В диспансере долго ждать не пришлось. Антоновну приняли сразу. Семья в ужасе, не смея присесть,
кучкой стояла у окна. Андрей Ильич уже не плакал, а как-то потерянно и беспомощно смотрел в одну точку. Невестки комкали в руках платочки, сын молча раскачивался всем телом из стороны в сторону.
В кабинете, куда отвели Антоновну, видимо, происходило что-то страшное. Сначала оттуда выскочила медсестра с пунцовым лицом и бросилась в конец коридора. Потом быстрым шагом в кабинет зашел пожилой врач в хирургическом халате и в бахилах. Затем почти бегом туда же заскочило еще несколько докторов. Когда в конце коридора раздался грохот, семья машинально, как по команде, повернула головы к источнику шума: пунцовая медсестра с двумя санитарами быстро везли дребезжащую каталку для перевозки лежачих больных. Как только каталка скрылась за широкой дверью кабинета, семья поняла, что это конец. Андрей Ильич обхватил голову руками и застонал, невестки бросились искать в своих сумочках сердечные капли, у сына на щеке предательски задергался нерв. Внезапно дверь кабинета снова распахнулась. Каталку с Антоновной, покрытой белой простыней, толкало одновременно человек шесть-семь. Все возбужденные, красные, с капельками пота на лбах. Бледное лицо Антоновны было открыто. Ужас и боль застыли в ее опухших глазах. Оттолкнув невесток, Андрей Ильич бросился к жене. Пожилой врач преградил ему дорогу.
- Я муж, муж, - кричал Андрей Ильич в след удаляющейся каталке.
- Дайте хоть проститься. Любонька, милая моя, как же так, мы же хотели в один день!…
- Дохотелись уже, - медсестра закрывала на задвижку широкую дверь кабинета.
- Не мешайте, дедушка, и не кричите. Рожает она. Уже головка появилась…
В родильном зале было две роженицы: Антоновна и еще одна, совсем молоденькая, наверно, студентка. Обе кричали одновременно и так же одновременно, как по приказу, успокаивались между схватками. Вокруг каждой суетились акушерки и врачи. Пожилой профессор спокойно и вальяжно ходил от одного стола к другому и давал указания.
- И за что страдаем? - спросил профессор у рожениц во время очередного затишья.
- За водку проклятую, она во всем виновата, проклятая, - простонала студентка.

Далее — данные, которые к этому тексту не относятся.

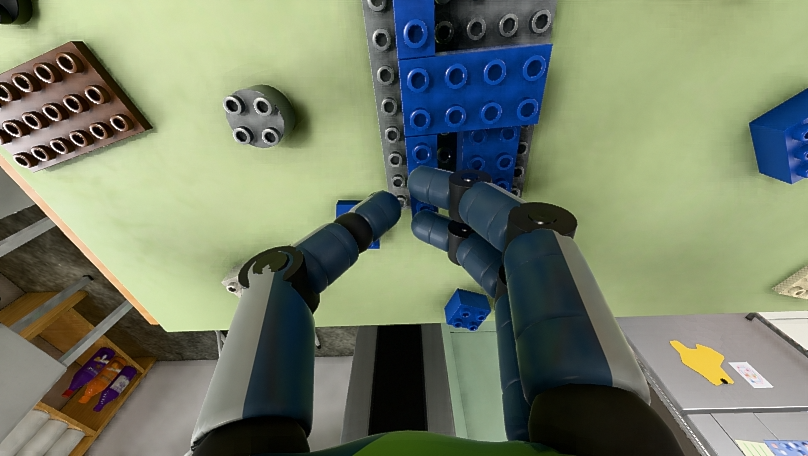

- Ну, а ты, мать? - обратился профессор к Антоновне и похлопал ее по оголенной толстой ляжке. Антоновна помолчала немного, подумала, а потом тихо, ибо сил уже не было совсем, прошептала:
- Да за любовь, наверное. За что ж еще? Вот день рождения мой так с мужем отметили. Пятьдесят второй годок. Побаловались немножко…
- Не слабо, нужно сказать, побаловались, - усмехнулся профессор.
- Так неужели, и правда, не замечала ничего или хитришь?
- Да, что вы доктор! Если б я знала, если б только подумать могла!.. Стыд-то какой! Ведь я уже бабушка давно. Уверена была, что у меня климакс и онкология впридачу. Вот и в консультации матки не нашли, сказали, что рассосалась, рак, последняя стадия...
- Срак у тебя, а не рак, - профессор раздраженно махнул рукой.
- Все мы живые люди, и, к сожалению, врачебные ошибки еще иногда имеют место быть. Но, хватит разговаривать, тужься, мать, давай. Твоя ошибка хочет увидеть свет!
* * *
Акушерка вышла из родильного зала довольная и исполненная важности. Будет что подружкам рассказать - не каждый день в наше время бабушки рожают.
- Пашкова Любовь Антоновна. Есть родные?
- Есть, - хором ответила вся семья, делая шаг вперед.
- Поздравляю вас, - с нескрываемым любопытством разглядывая мужскую часть семьи, сказала акушерка. А кто отец-то будет?
- Я, - хрипло, не веря еще всему происходящему, сказал Андрей Ильич.
- Он, - одновременно ответили невестки, указывая на свекра.
- Обалдеть, - не удержалась от эмоций акушерка и добавила уже с явным уважением.
- Мальчик у вас. Три пятьсот. Рост пятьдесят один сантиметр.
Накрывайте поляну, папаша. Еще бы часик и неизвестно, что было бы… К самым родам поспели. Вот чудеса так чудеса. Зачем только в онкологию везли, не понимаю?